Panie, weź Pan poczytaj tę "Świadomość" Dennetta, zapoznaj się z paradygmatem "predictive brain" i wróć. Poszlaki moja dupa. Zamiast bajać o jakichś "mózgach pozostawionych samemu sobie, zaczynających tworzyć własną rzeczywistość", poczytaj (tak, to Dennett):

Cytat:Gra polega na tym, że jakiejś osobie, naiwniakowi, mówi się, że gdy wyjdzie z pokoju, jedna z obecnych osób zostanie poproszona o zrelacjonowanie niedawnego snu. Wszyscy obecni poznają fabułę snu, a kiedy naiwniak powróci do pokoju i zacznie zadawać obecnym pytania, tożsamość osoby, której przyśnił się sen, nie zostanie przez nikogo ujawniona. Zadaniem naiwniaka będzie zadawać grupie pytania, na które można odpowiedzieć jedynie „tak” lub „nie” do czasu, gdy domyśli się wystarczająco szczegółowo, jak przebiegała narracja, a wtedy przeprowadzi psychoanalizę osoby, której przyśnił się sen, i na tej podstawie zidentyfikuje tę osobę.
Gdy naiwniak wychodzi z pokoju, prowadzący mówi obecnym, że nikt nie będzie relacjonował swojego snu, mają jedynie odpowiadać na pytania według jednej prostej zasady: jeśli ostatnia litera ostatniego słowa w pytaniu znajduje się w pierwszej połowie alfabetu, na pytania będą odpowiadać twierdząco, na wszystkie inne pytania będą odpowiadać przecząco, z jednym zastrzeżeniem: istnieje zasada niesprzeczności, która jest ważniejsza od poprzedniej, mówiąca, iż odpowiedzi na późniejsze pytania nie mogą być sprzeczne z poprzednimi odpowiedziami. Na przykład:


Pytanie: Czy sen był o dziewczynie?
Odpowiedź: Tak.


Lecz jeśli później zapominalski naiwniak zapyta:


P: Czy we śnie pojawiły się jakieś dziewczyny lub kobiety?
O: Tak [pomimo litery y na końcu pytania stosujemy zasadę niesprzeczności][4].
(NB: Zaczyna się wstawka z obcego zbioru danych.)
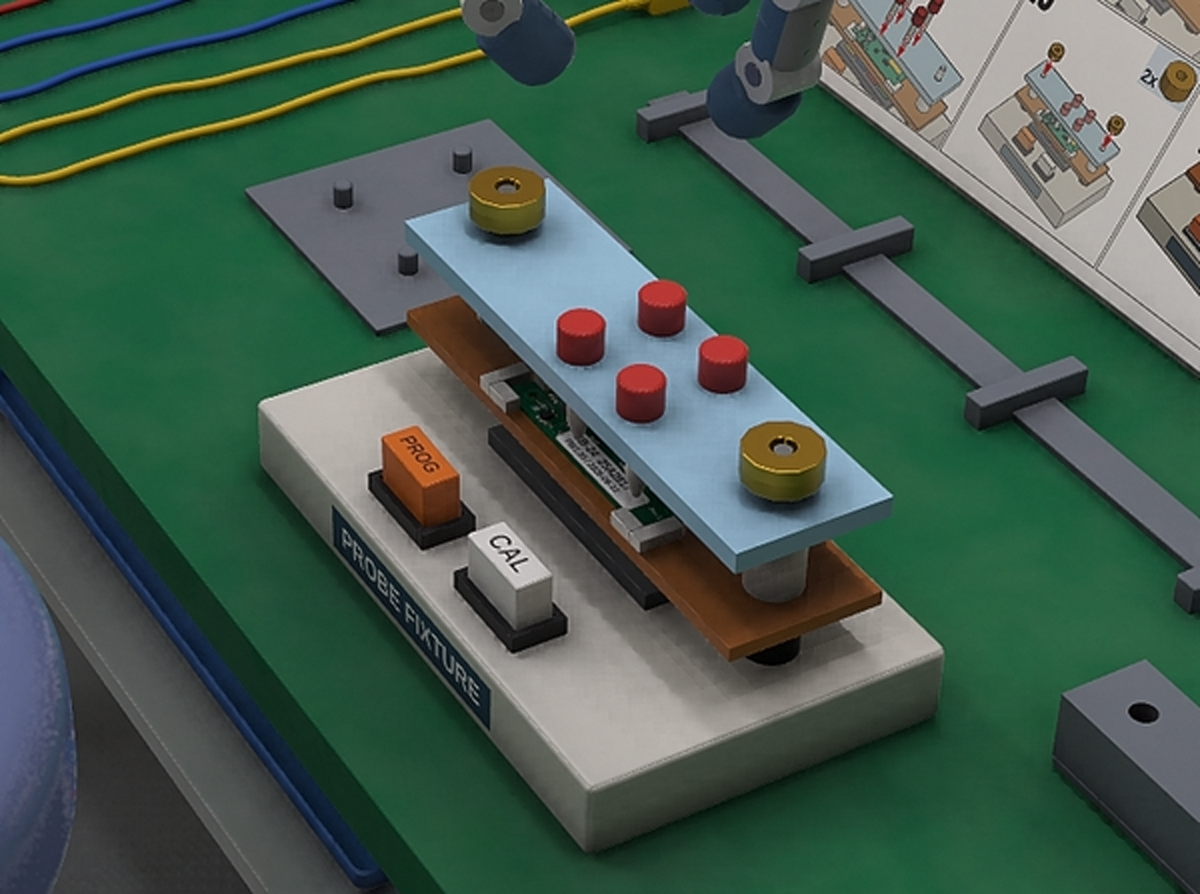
Kiedy naiwniak wróci do pokoju i zacznie zadawać pytania, otrzyma mniej więcej losową, a w każdym razie przypadkową serię odpowiedzi pozytywnych i negatywnych. Rezultaty często okazują się zabawne. Czasami zabawa szybko kończy się absurdem, jak w przypadku pierwszego pytania „Czy fabuła snu jest identyczna co do szczegółu z fabułą książki Wojna i pokój?”, albo „Czy we śnie pojawiły się jakiekolwiek istoty?”. Częstszy rezultat to przedziwna i nierzadko obsceniczna historia o niedorzecznym nieszczęśliwym wypadku, ku uciesze uczestników. Kiedy naiwniak w końcu oświadcza, że osoba, której przyśnił się sen, kimkolwiek jest, musi być bardzo chorym i zaburzonym osobnikiem, uczestnicy z radością zawiadamiają naiwniaka, że on sam jest autorem „snu”. To oczywiście nie do końca prawda. W pewnym sensie naiwniak jest autorem z racji pytań, które zadał. (Nikt inny nie zaproponował umieszczenia trzech goryli w łódce z siostrą zakonną). Z drugiej strony sen po prostu nie ma autora i w tym tkwi sedno. Widzimy tu proces narracyjnej produkcji, szczegółowego nagromadzenia, bez żadnych planów autora – iluzja bez iluzjonisty.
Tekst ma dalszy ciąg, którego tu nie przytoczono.